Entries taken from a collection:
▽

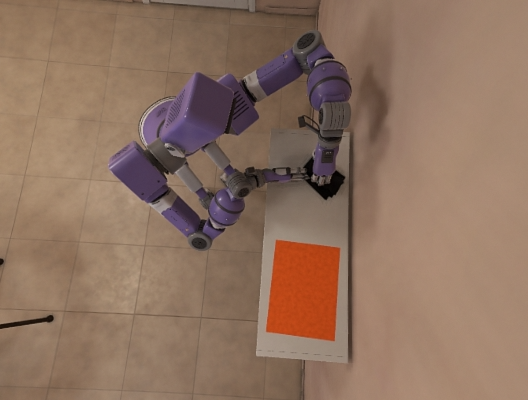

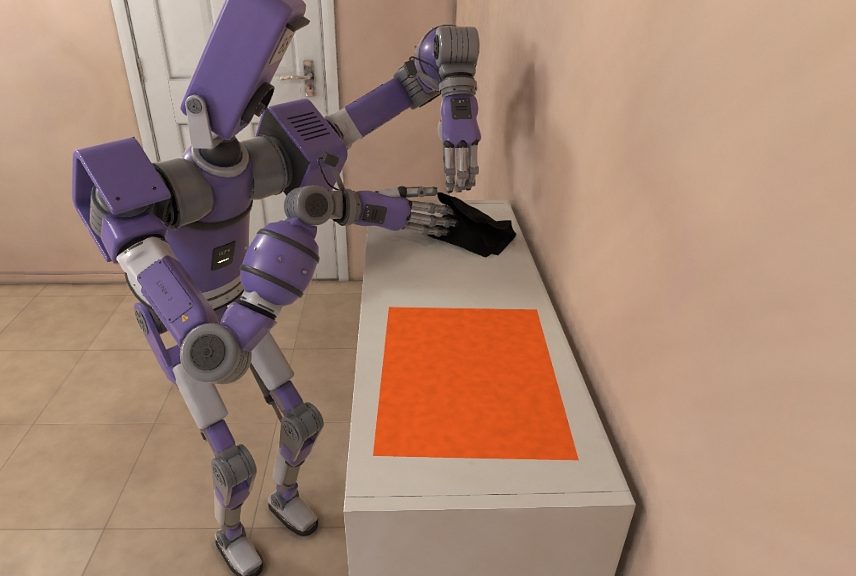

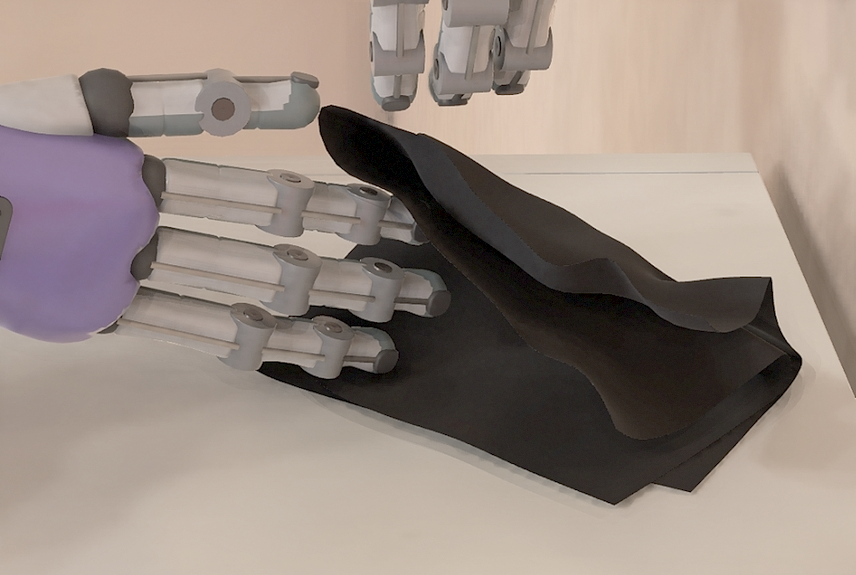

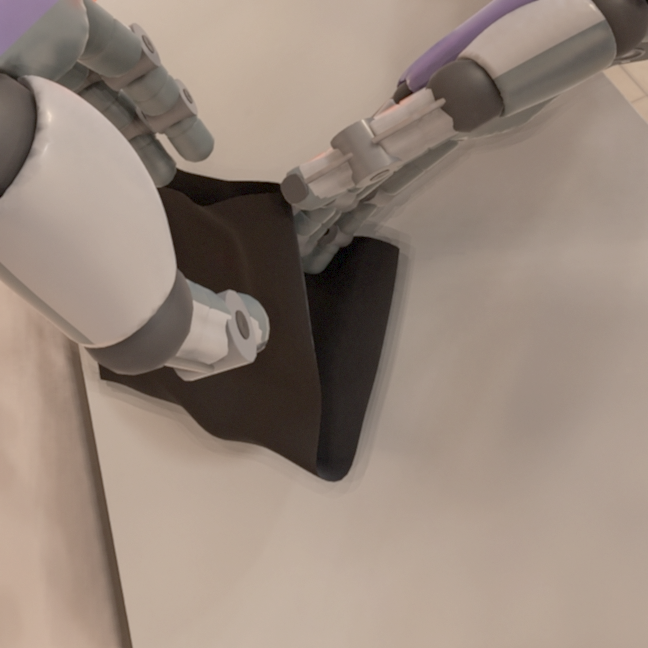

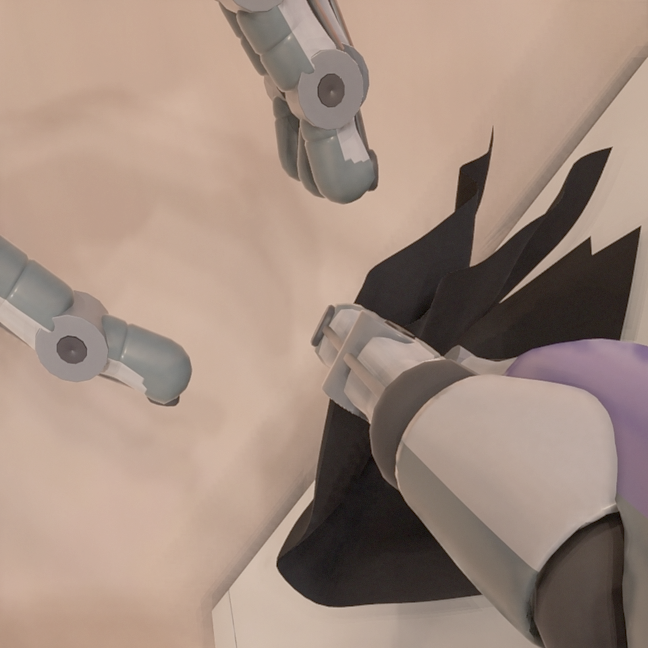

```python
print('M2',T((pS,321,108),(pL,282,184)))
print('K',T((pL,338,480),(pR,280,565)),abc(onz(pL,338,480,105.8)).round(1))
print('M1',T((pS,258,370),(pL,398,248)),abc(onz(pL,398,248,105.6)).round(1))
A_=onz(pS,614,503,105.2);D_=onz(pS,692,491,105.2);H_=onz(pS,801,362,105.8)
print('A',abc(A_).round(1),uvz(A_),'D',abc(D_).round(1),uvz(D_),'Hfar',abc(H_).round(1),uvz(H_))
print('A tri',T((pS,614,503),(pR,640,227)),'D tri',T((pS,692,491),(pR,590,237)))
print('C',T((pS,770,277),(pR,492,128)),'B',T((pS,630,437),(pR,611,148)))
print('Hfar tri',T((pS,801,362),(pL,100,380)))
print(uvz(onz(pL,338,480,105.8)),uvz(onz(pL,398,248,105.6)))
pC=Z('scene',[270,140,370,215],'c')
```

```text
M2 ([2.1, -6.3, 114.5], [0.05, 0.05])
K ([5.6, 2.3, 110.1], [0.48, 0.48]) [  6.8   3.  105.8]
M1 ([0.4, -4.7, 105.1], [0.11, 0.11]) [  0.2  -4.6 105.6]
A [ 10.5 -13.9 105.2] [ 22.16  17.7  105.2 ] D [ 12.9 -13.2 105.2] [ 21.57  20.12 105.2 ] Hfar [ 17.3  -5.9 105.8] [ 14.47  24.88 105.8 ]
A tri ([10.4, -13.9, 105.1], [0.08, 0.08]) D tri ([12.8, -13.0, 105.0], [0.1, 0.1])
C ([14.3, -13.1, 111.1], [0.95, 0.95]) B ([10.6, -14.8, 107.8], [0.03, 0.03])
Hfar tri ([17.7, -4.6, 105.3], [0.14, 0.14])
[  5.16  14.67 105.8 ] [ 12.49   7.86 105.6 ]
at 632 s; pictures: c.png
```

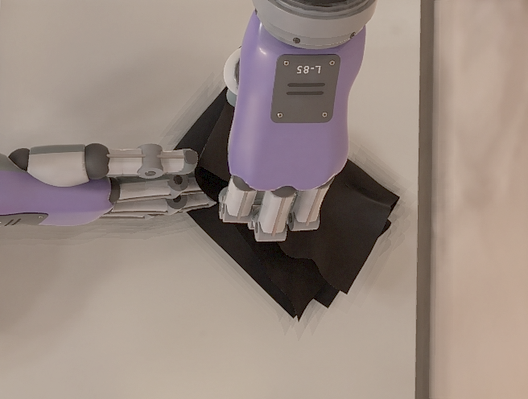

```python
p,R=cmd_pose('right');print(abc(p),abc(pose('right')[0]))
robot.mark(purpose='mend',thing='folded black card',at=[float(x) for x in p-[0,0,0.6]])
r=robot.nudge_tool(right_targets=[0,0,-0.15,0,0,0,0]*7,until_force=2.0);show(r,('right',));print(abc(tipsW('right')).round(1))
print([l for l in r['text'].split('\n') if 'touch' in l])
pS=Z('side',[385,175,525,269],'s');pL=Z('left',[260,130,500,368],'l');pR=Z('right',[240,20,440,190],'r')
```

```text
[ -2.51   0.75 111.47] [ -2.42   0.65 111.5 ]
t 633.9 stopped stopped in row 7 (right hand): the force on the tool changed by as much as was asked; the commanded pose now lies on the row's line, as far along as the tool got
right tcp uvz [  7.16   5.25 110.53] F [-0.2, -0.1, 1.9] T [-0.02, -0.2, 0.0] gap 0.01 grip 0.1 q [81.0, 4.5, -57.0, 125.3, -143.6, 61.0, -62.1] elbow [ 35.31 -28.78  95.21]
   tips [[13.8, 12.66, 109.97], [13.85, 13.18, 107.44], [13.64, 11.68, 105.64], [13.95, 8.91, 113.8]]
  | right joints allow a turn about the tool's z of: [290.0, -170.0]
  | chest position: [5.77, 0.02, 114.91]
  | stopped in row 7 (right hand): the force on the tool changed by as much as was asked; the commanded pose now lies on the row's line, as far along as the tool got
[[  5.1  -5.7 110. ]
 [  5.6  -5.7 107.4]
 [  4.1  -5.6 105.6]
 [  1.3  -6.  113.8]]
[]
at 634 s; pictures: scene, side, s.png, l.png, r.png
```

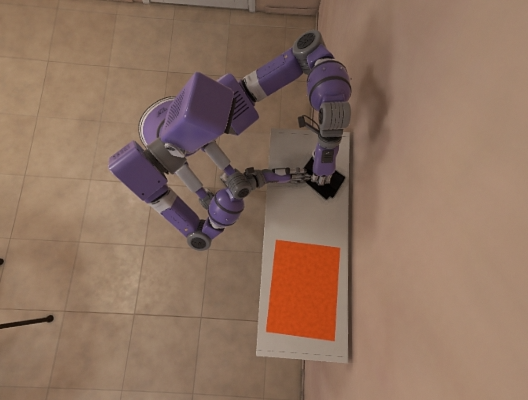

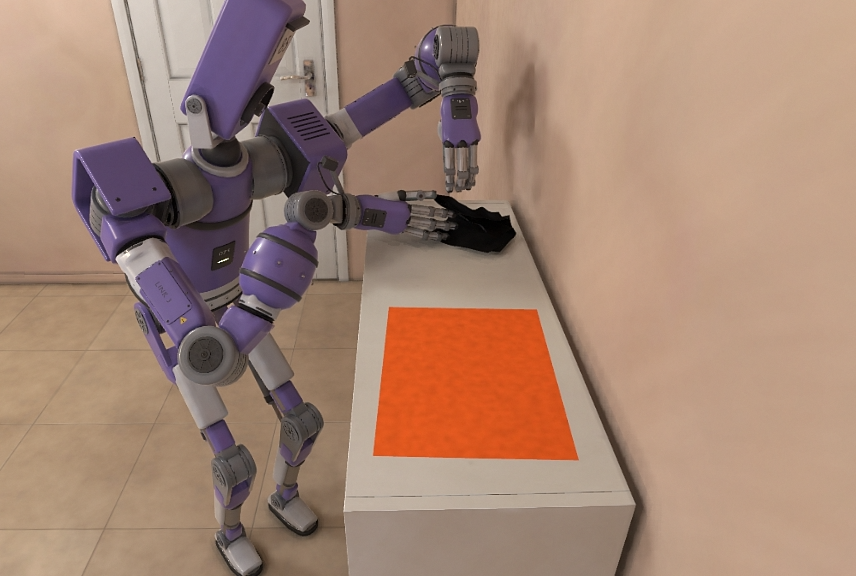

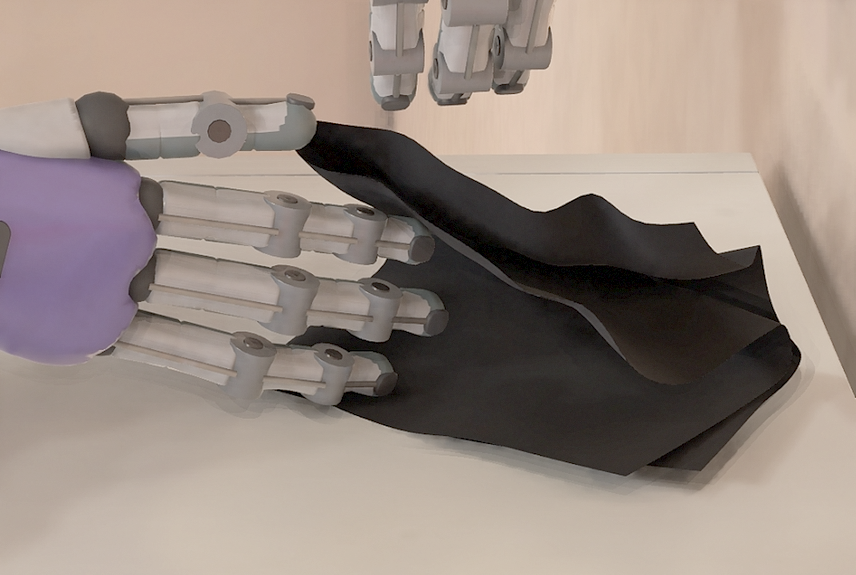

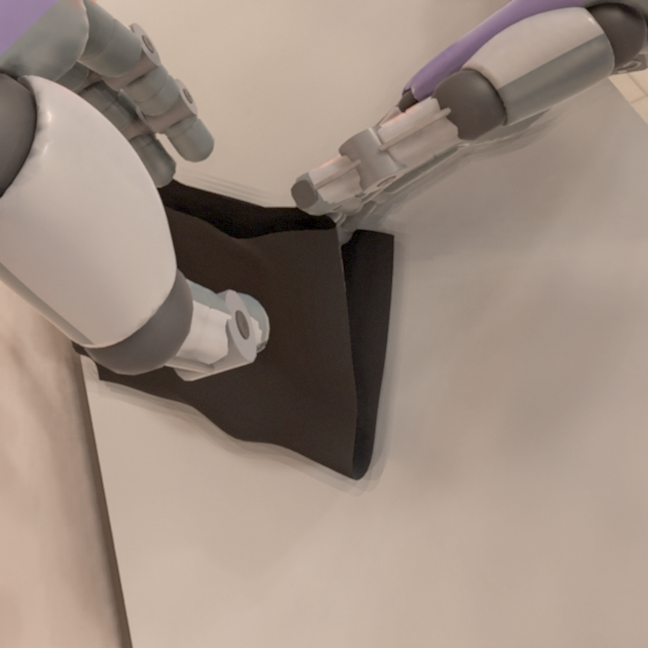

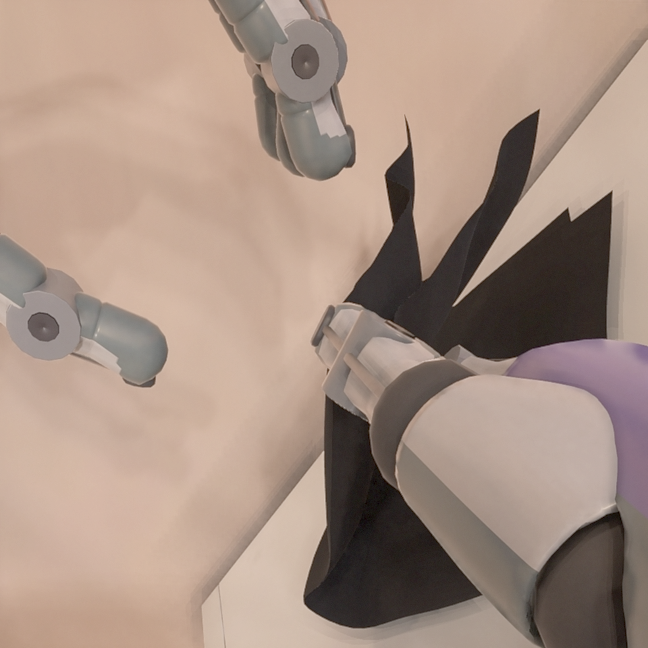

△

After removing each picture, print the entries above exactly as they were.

```python
print('M2',T((pS,321,108),(pL,282,184)))
print('K',T((pL,338,480),(pR,280,565)),abc(onz(pL,338,480,105.8)).round(1))
print('M1',T((pS,258,370),(pL,398,248)),abc(onz(pL,398,248,105.6)).round(1))
A_=onz(pS,614,503,105.2);D_=onz(pS,692,491,105.2);H_=onz(pS,801,362,105.8)
print('A',abc(A_).round(1),uvz(A_),'D',abc(D_).round(1),uvz(D_),'Hfar',abc(H_).round(1),uvz(H_))
print('A tri',T((pS,614,503),(pR,640,227)),'D tri',T((pS,692,491),(pR,590,237)))
print('C',T((pS,770,277),(pR,492,128)),'B',T((pS,630,437),(pR,611,148)))
print('Hfar tri',T((pS,801,362),(pL,100,380)))
print(uvz(onz(pL,338,480,105.8)),uvz(onz(pL,398,248,105.6)))
pC=Z('scene',[270,140,370,215],'c')
```

```text
M2 ([2.1, -6.3, 114.5], [0.05, 0.05])
K ([5.6, 2.3, 110.1], [0.48, 0.48]) [  6.8   3.  105.8]
M1 ([0.4, -4.7, 105.1], [0.11, 0.11]) [  0.2  -4.6 105.6]
A [ 10.5 -13.9 105.2] [ 22.16  17.7  105.2 ] D [ 12.9 -13.2 105.2] [ 21.57  20.12 105.2 ] Hfar [ 17.3  -5.9 105.8] [ 14.47  24.88 105.8 ]
A tri ([10.4, -13.9, 105.1], [0.08, 0.08]) D tri ([12.8, -13.0, 105.0], [0.1, 0.1])
C ([14.3, -13.1, 111.1], [0.95, 0.95]) B ([10.6, -14.8, 107.8], [0.03, 0.03])
Hfar tri ([17.7, -4.6, 105.3], [0.14, 0.14])
[  5.16  14.67 105.8 ] [ 12.49   7.86 105.6 ]
at 632 s; pictures: c.png
```


```python
p,R=cmd_pose('right');print(abc(p),abc(pose('right')[0]))
robot.mark(purpose='mend',thing='folded black card',at=[float(x) for x in p-[0,0,0.6]])
r=robot.nudge_tool(right_targets=[0,0,-0.15,0,0,0,0]*7,until_force=2.0);show(r,('right',));print(abc(tipsW('right')).round(1))
print([l for l in r['text'].split('\n') if 'touch' in l])
pS=Z('side',[385,175,525,269],'s');pL=Z('left',[260,130,500,368],'l');pR=Z('right',[240,20,440,190],'r')
```

```text
[ -2.51   0.75 111.47] [ -2.42   0.65 111.5 ]
t 633.9 stopped stopped in row 7 (right hand): the force on the tool changed by as much as was asked; the commanded pose now lies on the row's line, as far along as the tool got
right tcp uvz [  7.16   5.25 110.53] F [-0.2, -0.1, 1.9] T [-0.02, -0.2, 0.0] gap 0.01 grip 0.1 q [81.0, 4.5, -57.0, 125.3, -143.6, 61.0, -62.1] elbow [ 35.31 -28.78  95.21]
   tips [[13.8, 12.66, 109.97], [13.85, 13.18, 107.44], [13.64, 11.68, 105.64], [13.95, 8.91, 113.8]]
  | right joints allow a turn about the tool's z of: [290.0, -170.0]
  | chest position: [5.77, 0.02, 114.91]
  | stopped in row 7 (right hand): the force on the tool changed by as much as was asked; the commanded pose now lies on the row's line, as far along as the tool got
[[  5.1  -5.7 110. ]
 [  5.6  -5.7 107.4]
 [  4.1  -5.6 105.6]
 [  1.3  -6.  113.8]]
[]
at 634 s; pictures: scene, side, s.png, l.png, r.png
```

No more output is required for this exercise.